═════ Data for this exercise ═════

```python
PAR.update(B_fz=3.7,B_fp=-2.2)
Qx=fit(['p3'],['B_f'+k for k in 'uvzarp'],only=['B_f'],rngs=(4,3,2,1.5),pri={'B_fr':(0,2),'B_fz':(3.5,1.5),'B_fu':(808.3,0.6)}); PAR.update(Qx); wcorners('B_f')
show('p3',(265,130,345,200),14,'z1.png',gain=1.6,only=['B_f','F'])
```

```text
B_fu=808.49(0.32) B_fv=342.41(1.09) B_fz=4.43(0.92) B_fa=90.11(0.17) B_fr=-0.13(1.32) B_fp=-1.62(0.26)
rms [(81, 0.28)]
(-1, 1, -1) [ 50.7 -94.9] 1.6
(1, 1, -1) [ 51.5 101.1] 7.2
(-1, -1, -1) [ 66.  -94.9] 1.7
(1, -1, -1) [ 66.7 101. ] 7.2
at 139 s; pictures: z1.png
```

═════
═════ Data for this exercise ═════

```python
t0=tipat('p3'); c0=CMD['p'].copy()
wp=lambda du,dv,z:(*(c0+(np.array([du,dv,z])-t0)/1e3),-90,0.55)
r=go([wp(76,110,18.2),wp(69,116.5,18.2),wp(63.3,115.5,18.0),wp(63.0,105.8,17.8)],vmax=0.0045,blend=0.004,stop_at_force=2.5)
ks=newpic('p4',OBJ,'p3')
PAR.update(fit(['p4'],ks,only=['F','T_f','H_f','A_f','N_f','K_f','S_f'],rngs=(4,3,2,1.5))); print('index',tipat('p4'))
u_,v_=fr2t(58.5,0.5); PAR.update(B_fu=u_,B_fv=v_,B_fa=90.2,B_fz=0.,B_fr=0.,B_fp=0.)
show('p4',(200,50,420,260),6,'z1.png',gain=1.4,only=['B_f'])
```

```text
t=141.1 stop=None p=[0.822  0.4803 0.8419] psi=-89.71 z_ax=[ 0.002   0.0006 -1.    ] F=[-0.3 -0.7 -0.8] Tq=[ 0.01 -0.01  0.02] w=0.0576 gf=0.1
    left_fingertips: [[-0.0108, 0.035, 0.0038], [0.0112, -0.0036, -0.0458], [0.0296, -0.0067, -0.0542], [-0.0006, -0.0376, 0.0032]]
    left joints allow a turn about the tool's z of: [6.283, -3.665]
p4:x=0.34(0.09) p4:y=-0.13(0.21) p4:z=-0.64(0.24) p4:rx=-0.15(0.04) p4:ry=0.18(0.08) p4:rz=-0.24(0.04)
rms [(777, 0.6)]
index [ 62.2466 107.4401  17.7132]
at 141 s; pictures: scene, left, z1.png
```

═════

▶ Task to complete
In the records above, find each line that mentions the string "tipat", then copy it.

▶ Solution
t0=tipat('p3'); c0=CMD['p'].copy()
PAR.update(fit(['p4'],ks,only=['F','T_f','H_f','A_f','N_f','K_f','S_f'],rngs=(4,3,2,1.5))); print('index',tipat('p4'))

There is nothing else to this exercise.